Drummer for the band Little Hurricane
Destroy A Drum: How did you start playing drums and what influenced you to pick up the sticks?
C.S: I was lucky enough to attend a school that offered music classes starting in the fifth grade. I got to chose the instrument I wanted and something called me to the drums. Looking back when I was even younger (maybe 7 or 8) my friend had a toy snare drum that I used to play on - the kind with the cheap yellow sticks - and we'd go door to door with our "marching band," trying to get people to pay us for our music! I was lucky enough to have an amazing band teacher from 5th - 8th grade who really inspired me, was never easy on me and had a passion for teaching. I'd be somewhere completely different in my life today if it wasn't for him.
Destroy A Drum: Did you cook/have an interest in culinary art or started playing drums first?
C.S: I guess both. I just always wanted to be a performer. I loved Julia Child, and started cooking when I was really young. I would make scrambled eggs and pretend I was hosting a cooking show, trying to mimic her voice.
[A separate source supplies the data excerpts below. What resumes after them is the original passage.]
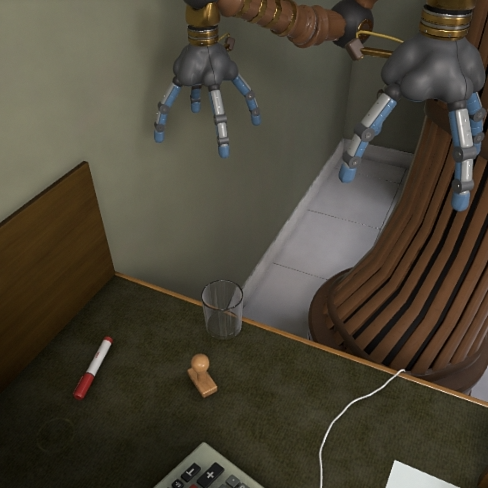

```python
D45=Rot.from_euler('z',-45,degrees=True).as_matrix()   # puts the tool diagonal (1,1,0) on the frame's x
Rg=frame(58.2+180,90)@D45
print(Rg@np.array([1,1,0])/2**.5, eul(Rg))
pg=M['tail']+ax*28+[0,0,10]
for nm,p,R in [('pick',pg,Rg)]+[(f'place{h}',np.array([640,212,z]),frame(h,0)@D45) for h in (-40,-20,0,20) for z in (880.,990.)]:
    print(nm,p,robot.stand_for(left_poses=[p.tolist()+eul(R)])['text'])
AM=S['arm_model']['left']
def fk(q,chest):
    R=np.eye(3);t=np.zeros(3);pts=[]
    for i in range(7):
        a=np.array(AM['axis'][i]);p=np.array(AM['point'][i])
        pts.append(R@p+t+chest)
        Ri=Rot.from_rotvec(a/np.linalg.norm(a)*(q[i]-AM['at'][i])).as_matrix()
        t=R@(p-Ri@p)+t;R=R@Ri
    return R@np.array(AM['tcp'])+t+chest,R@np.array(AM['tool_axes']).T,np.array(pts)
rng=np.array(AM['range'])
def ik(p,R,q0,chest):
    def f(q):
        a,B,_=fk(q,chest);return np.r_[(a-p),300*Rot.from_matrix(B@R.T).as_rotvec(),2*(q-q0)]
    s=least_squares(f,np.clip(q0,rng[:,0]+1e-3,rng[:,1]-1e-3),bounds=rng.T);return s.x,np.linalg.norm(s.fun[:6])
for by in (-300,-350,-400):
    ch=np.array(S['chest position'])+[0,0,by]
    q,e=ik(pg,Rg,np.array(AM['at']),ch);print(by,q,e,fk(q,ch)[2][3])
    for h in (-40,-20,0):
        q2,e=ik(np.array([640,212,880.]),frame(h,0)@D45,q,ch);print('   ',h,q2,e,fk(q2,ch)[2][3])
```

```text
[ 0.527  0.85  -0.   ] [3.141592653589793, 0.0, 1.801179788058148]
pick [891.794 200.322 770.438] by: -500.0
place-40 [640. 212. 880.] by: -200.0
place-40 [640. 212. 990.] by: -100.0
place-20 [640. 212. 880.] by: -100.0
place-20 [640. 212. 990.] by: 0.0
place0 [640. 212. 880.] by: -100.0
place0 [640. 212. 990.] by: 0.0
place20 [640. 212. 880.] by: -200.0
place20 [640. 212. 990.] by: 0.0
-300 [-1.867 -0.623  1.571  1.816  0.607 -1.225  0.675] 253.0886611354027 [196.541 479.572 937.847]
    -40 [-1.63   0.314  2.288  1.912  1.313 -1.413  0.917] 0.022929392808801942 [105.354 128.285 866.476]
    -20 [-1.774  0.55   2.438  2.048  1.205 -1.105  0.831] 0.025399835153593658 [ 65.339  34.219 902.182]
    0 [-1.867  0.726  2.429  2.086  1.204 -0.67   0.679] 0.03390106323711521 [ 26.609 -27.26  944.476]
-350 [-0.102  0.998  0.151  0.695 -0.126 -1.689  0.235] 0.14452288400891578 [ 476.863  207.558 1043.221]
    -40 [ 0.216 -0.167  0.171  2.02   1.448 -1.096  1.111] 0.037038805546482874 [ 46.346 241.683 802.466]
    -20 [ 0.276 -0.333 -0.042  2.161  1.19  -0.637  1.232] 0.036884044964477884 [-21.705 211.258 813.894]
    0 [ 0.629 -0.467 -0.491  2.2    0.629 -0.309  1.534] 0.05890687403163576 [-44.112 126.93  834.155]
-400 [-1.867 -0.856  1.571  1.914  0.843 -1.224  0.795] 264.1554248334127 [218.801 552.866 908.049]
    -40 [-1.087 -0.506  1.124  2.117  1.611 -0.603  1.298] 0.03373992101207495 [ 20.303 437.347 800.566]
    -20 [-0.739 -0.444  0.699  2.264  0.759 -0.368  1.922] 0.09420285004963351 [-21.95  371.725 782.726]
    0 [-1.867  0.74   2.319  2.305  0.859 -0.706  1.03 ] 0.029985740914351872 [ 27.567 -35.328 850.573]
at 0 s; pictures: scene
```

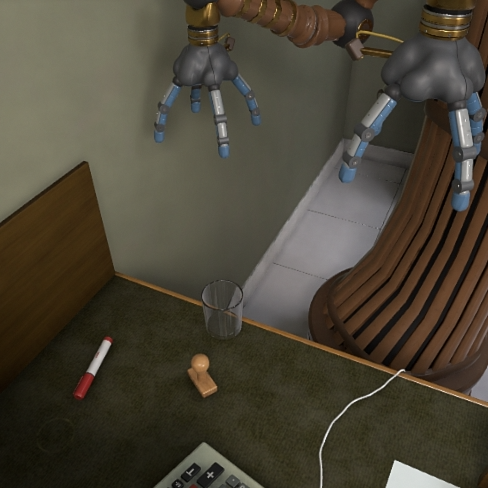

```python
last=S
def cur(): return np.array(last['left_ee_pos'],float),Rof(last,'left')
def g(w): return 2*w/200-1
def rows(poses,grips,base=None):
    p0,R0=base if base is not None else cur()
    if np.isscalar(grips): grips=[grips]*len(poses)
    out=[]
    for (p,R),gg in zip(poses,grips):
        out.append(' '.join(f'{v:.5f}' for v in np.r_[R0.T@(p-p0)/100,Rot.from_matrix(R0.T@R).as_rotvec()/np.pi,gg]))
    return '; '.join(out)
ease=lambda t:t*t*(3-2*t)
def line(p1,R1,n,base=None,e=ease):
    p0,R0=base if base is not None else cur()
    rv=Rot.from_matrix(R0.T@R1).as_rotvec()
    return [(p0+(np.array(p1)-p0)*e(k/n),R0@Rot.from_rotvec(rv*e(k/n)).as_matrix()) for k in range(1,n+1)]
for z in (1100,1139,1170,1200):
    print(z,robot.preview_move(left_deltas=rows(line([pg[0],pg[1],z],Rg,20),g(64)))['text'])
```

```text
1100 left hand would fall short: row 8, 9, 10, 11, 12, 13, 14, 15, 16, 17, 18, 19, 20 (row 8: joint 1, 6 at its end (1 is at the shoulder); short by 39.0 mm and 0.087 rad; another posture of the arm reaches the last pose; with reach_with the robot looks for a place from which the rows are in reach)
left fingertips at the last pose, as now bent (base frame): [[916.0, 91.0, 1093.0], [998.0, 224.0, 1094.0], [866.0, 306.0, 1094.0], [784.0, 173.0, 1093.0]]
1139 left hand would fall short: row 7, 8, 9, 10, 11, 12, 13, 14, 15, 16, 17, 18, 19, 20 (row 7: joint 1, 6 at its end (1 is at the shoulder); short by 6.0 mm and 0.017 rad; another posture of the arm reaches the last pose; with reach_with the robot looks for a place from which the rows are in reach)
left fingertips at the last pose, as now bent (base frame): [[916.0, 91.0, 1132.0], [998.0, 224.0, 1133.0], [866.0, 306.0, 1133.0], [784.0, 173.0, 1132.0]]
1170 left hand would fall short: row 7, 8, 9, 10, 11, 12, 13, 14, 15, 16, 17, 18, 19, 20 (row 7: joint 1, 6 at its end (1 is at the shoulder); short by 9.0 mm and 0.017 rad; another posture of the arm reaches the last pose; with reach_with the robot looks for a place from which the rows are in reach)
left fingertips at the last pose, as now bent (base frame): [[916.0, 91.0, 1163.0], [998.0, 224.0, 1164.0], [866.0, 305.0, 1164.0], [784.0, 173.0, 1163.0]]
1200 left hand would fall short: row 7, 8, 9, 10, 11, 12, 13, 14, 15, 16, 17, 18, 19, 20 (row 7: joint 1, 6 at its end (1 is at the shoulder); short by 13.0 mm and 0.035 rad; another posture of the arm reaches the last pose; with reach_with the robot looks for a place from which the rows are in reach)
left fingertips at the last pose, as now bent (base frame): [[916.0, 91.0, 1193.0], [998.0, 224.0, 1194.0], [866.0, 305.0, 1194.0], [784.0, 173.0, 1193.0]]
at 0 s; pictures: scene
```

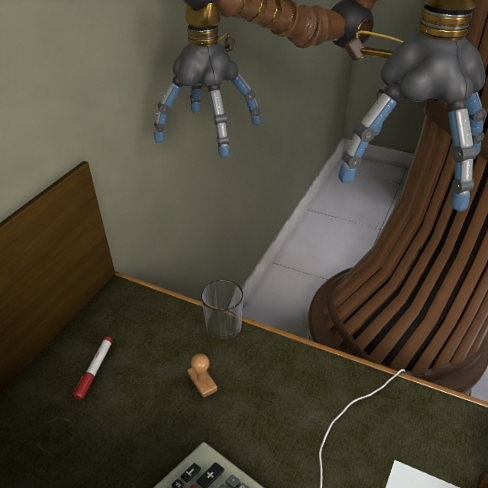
Destroy A Drum: How long have you played drums? How long have you cooked?
C.S: I officially started the drums when I was 10 and started cooking basic things when I was maybe around 8. I quit the drums at 15 and that's when I started considering cooking as a career and attended a culinary camp at the college I later attended to get my culinary degree. I switched cooking for drums again in my mid-20's.
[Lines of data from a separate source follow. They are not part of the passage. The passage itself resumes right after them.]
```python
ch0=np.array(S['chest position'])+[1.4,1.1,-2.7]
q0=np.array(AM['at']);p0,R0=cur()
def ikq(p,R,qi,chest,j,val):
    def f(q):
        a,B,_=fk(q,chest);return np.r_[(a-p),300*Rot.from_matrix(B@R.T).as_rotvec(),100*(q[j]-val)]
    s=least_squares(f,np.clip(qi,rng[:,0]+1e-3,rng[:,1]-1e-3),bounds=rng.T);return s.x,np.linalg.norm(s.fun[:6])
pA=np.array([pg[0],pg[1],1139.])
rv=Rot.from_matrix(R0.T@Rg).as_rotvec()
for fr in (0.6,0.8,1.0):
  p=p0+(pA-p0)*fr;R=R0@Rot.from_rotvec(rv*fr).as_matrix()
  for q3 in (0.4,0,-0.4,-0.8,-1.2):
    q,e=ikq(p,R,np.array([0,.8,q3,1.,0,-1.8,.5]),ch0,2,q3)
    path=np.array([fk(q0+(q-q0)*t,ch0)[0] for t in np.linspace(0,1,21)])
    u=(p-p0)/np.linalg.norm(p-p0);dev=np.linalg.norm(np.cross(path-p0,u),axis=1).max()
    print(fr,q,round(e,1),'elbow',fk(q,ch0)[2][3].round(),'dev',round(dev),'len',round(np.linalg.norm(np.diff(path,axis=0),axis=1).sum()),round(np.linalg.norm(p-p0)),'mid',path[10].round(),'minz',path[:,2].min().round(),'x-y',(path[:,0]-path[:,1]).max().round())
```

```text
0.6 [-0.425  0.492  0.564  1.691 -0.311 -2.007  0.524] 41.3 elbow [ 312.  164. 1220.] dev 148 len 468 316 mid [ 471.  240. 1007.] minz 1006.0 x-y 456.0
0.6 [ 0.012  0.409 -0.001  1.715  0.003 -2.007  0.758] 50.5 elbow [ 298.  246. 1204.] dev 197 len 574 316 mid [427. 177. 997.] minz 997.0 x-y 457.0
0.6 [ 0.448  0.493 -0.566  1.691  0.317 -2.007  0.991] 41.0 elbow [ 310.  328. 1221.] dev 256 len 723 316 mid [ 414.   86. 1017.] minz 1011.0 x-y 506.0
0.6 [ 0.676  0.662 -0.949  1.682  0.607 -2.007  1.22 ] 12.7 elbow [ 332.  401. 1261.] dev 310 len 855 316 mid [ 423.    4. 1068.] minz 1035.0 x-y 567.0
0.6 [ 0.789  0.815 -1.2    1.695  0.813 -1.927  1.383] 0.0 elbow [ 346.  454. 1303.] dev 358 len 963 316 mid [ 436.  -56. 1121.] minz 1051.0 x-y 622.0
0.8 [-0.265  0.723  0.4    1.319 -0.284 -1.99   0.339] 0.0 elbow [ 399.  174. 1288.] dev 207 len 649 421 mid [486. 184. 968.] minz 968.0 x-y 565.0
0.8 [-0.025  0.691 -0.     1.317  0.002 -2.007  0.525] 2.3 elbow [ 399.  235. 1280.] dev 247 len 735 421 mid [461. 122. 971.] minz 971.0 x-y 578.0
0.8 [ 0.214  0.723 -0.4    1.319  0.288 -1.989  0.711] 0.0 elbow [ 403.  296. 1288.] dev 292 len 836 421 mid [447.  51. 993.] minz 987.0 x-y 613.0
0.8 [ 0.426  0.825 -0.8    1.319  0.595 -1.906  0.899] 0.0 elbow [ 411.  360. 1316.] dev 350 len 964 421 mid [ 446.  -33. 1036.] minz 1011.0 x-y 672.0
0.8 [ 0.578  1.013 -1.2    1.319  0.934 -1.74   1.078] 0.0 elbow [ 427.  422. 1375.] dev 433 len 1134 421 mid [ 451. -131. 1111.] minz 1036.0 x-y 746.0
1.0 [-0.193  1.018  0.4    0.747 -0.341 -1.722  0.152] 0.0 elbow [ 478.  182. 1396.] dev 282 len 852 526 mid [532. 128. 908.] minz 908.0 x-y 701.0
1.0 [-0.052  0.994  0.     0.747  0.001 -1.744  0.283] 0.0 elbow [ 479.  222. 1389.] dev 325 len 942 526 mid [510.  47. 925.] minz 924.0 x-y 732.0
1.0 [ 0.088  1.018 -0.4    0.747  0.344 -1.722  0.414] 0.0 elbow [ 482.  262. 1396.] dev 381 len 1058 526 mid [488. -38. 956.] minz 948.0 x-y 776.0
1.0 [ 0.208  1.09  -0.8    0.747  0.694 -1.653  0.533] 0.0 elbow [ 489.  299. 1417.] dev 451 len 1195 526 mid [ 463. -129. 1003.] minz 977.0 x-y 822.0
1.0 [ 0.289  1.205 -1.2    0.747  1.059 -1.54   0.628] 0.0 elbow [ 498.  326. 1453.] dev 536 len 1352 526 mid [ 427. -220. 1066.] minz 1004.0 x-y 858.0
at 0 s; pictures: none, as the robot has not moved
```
Destroy A Drum: Out of the two which one came easier to grasp?
C.S: Probably drums. Cooking is such a subjective art, but I spent a lot of time in middle school competing in drum competitions. It's a lot easier to judge drums (at least when you are playing a written piece) than it is to judge if someone executed the perfect dish. Both stay with you forever though, like riding a bike.
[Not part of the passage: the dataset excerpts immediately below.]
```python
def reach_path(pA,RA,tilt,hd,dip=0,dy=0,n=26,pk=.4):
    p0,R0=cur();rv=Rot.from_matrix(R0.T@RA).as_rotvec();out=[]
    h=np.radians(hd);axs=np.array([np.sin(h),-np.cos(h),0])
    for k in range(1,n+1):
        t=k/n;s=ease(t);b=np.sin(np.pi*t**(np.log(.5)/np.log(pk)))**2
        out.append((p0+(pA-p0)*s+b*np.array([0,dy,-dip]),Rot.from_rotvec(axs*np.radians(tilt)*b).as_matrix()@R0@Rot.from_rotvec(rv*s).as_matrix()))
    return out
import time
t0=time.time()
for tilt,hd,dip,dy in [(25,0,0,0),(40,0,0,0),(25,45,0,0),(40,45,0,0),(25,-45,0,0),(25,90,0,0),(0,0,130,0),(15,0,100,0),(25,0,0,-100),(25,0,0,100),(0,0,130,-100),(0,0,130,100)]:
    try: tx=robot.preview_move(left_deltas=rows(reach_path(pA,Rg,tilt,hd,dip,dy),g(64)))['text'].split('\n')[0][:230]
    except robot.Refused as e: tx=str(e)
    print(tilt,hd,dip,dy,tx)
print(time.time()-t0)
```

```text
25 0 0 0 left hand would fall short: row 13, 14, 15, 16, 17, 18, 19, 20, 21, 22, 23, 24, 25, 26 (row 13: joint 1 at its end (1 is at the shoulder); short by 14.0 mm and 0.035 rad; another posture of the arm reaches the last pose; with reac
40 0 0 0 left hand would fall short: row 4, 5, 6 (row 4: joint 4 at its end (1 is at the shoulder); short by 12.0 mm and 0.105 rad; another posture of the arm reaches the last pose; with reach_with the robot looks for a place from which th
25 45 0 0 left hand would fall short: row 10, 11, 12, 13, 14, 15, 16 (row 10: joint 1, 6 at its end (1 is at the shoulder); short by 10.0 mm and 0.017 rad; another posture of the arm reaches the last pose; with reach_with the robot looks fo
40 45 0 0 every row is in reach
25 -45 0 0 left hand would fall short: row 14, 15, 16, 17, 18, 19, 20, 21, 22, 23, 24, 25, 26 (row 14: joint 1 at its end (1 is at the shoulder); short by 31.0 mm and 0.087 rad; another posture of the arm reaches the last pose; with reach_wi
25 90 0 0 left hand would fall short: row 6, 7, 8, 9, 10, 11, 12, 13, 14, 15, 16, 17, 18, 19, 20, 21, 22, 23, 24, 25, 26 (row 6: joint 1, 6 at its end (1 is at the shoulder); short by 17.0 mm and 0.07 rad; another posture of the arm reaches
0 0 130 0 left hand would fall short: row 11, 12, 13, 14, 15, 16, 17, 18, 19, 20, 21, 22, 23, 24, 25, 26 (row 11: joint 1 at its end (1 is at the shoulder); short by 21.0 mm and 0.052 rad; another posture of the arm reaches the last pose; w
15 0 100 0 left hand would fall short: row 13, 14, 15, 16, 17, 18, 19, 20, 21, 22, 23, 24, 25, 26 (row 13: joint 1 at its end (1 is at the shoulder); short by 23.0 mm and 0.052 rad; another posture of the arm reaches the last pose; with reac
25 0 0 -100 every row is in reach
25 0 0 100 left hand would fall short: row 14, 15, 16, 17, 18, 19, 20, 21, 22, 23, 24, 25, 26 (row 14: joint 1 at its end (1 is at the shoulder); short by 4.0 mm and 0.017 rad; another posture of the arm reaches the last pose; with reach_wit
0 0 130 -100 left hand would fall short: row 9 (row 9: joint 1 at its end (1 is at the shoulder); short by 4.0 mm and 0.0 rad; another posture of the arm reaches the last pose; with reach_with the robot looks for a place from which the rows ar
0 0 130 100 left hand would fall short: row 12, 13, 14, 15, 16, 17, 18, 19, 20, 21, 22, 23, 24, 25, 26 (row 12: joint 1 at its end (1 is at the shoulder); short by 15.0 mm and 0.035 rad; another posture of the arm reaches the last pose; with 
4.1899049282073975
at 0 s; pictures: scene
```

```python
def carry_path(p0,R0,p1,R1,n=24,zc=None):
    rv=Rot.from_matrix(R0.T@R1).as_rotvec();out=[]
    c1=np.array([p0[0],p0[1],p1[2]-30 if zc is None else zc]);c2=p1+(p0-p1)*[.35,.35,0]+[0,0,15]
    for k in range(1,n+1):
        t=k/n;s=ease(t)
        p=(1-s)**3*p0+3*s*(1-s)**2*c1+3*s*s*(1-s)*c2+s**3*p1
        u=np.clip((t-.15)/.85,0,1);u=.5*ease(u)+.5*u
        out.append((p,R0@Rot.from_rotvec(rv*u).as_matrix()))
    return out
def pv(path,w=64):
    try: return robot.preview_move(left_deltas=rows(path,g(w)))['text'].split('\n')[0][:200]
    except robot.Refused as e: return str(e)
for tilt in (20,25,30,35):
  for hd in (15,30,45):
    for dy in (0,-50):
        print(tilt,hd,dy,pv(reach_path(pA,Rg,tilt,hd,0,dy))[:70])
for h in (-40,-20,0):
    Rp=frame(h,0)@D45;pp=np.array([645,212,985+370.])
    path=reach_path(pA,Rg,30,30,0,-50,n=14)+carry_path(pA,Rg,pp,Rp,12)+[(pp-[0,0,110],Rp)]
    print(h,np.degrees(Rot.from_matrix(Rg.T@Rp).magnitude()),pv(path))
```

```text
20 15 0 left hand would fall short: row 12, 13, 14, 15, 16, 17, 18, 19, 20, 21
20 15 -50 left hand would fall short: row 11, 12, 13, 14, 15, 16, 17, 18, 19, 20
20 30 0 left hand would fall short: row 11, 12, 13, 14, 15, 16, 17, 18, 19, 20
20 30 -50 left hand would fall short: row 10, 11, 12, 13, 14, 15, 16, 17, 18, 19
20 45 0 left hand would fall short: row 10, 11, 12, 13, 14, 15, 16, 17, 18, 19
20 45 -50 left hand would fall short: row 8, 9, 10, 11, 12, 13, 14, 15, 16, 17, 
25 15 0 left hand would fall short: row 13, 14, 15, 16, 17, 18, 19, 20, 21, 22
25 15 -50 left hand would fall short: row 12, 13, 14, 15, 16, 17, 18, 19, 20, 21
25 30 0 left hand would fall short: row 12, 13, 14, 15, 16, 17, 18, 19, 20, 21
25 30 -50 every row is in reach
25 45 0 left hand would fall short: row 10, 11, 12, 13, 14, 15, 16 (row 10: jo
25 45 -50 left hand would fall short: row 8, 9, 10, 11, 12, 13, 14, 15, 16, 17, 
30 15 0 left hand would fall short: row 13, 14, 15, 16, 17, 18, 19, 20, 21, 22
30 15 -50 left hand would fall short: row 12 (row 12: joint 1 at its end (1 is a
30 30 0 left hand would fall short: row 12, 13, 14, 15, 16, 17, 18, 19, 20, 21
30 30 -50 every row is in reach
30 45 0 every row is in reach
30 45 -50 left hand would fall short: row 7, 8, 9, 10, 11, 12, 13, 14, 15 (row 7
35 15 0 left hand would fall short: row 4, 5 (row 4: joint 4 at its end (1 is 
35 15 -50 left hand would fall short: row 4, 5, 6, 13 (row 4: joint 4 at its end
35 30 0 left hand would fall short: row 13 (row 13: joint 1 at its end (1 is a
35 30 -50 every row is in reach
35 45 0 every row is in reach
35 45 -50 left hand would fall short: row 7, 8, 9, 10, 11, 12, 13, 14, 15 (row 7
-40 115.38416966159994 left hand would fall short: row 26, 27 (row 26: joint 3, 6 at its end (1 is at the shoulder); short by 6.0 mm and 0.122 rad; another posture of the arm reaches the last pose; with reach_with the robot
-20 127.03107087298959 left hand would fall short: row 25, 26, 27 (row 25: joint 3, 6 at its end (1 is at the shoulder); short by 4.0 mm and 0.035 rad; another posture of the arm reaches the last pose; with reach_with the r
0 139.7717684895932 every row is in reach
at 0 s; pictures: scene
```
Destroy A Drum: What made you pursue cooking and what exactly was your experience like in the culinary world?
C.S: I just love to create things with my hands. Both my great grandmother and grandmother were from Italy and were excellent cooks. In high school I dated a guy who's family loved to dine out at fancy restaurants and I loved seeing new dishes that I had never heard of. My experience was tough, but it also lasted through my late teens and early 20's, and I have a feeling anything I did during that time would have been difficult since I was more interested in partying than I was in working hard. It took me a while to grow up.
Destroy A Drum: As a woman, was playing drums and cooking more of challenge in either setting? How did you overcome those challenges and barriers?
C.S: By far, without a doubt, cooking was a bigger challenge as a woman. Nearly every job I had I was the only woman in the kitchen, and nearly every job I was sexually harassed. I would compare a kitchen environment to a locker room - dirty jokes and talking about women. I will say times have really changed for women in the kitchen in the past 10/15 years. When I started, the Food Network was unknown, and being a "celebrity chef" was unheard of. I think the industry has become much more mainstream, and now women seem to be more accepted and appreciated in the industry. I'm sure it's still a challenge, but it seems like there is more diversity now.
Destroy A Drum: Was there ever a time that you endured a challenged in either drums or cooking and wanted to quit?
C.S: Never have I ever wanted to quit playing the drums, but this occurred plenty of times in the kitchen. So, I did quit. Dozens of jobs. I knew there was high turnover in the industry, so if I saw a job as being the wrong fit, I had no problem walking away from a $9/ an hour paycheck. I think the most I ever had was something like 6 cooking jobs in one year.
Destroy A Drum: By choosing to pursue drums full time do you still try cooking as a hobby and if so would you say it has influenced you to play drums differently?
C.S: Yes - I still cook when I can! I like more to bake in my free time over cooking because it is just so much harder to cook at home versus a restaurant where every ingredient is at your disposal. I don't know if it has influenced the way I play the drums, but it has influenced my gratitude level for being able to play. Something I never forget is how challenging it was to cook professionally and you receive very little feedback as a line cook. You only hear feedback if you make a mistake. If you cook perfectly all night, you are just doing your job. As a drummer, I am no where near perfect. But people still applaud and tell me great job after every show. That will never be lost on my how lucky I am.
Destroy A Drum: Like in the style of how you would prepare a dish by adding different flavors and spices in order to create the perfect dish; would you say you hold back on some parts more for the beauty of “less is more” or more in the style of going full throttle and having an explosion of a performance?
C.S: Yes! Knowing exactly how much to add or not add is key. In cooking, a lot comes down to simple seasoning. Salt and Pepper. Like beats and fills!
Destroy A Drum: Whats your favorite dish to cook?
C.S: I love making homemade pasta. It's great to start with simple, affordable, raw ingredients and end up with something that can be so filling and can last a really long time if you dry it.
Destroy A Drum: What advice can you give out there to all the female drummers
C.S: Play how you want. Don't worry about what anyone else thinks, just be yourself and you'll be unique.